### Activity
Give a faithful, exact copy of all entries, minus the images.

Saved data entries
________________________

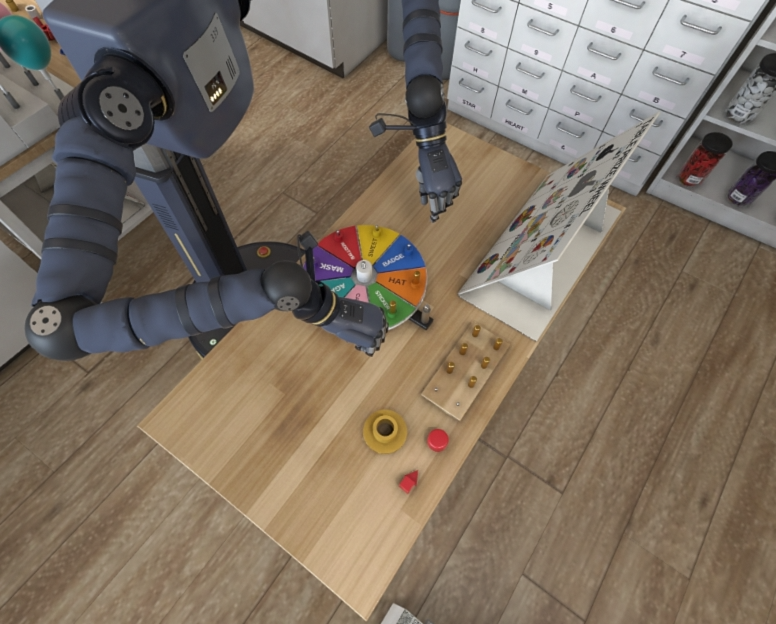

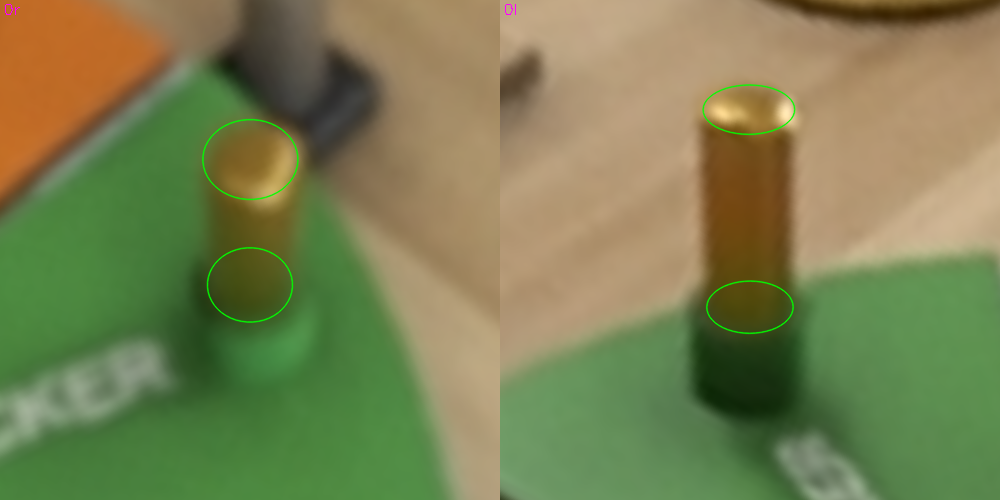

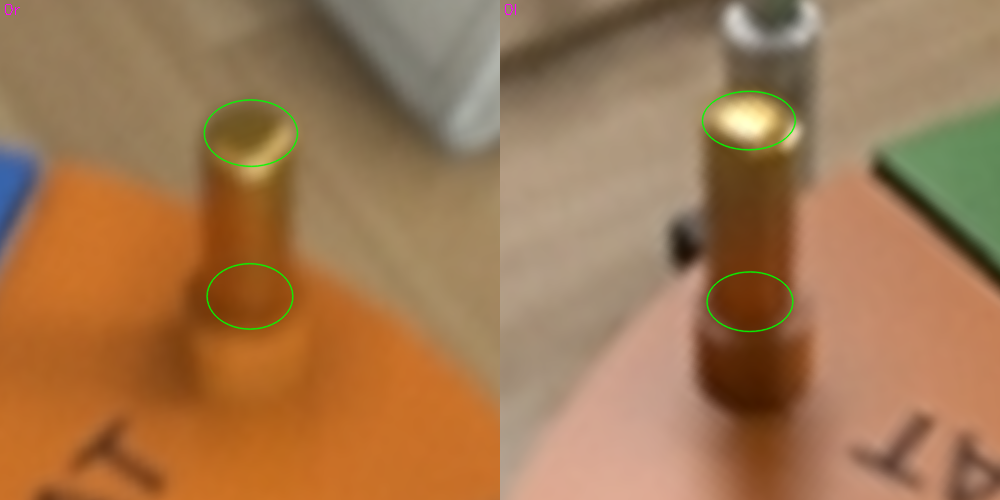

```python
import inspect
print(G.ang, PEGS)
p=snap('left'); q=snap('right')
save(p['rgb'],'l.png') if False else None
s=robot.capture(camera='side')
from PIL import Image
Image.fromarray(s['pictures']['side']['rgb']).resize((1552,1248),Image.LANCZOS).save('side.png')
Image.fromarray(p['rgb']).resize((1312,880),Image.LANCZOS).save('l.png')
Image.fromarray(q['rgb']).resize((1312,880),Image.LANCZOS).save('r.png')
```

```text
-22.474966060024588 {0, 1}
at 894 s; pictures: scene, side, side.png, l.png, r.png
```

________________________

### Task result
```python
import inspect
print(G.ang, PEGS)
p=snap('left'); q=snap('right')
save(p['rgb'],'l.png') if False else None
s=robot.capture(camera='side')
from PIL import Image
Image.fromarray(s['pictures']['side']['rgb']).resize((1552,1248),Image.LANCZOS).save('side.png')
Image.fromarray(p['rgb']).resize((1312,880),Image.LANCZOS).save('l.png')
Image.fromarray(q['rgb']).resize((1312,880),Image.LANCZOS).save('r.png')
```

```text
-22.474966060024588 {0, 1}
at 894 s; pictures: scene, side, side.png, l.png, r.png
```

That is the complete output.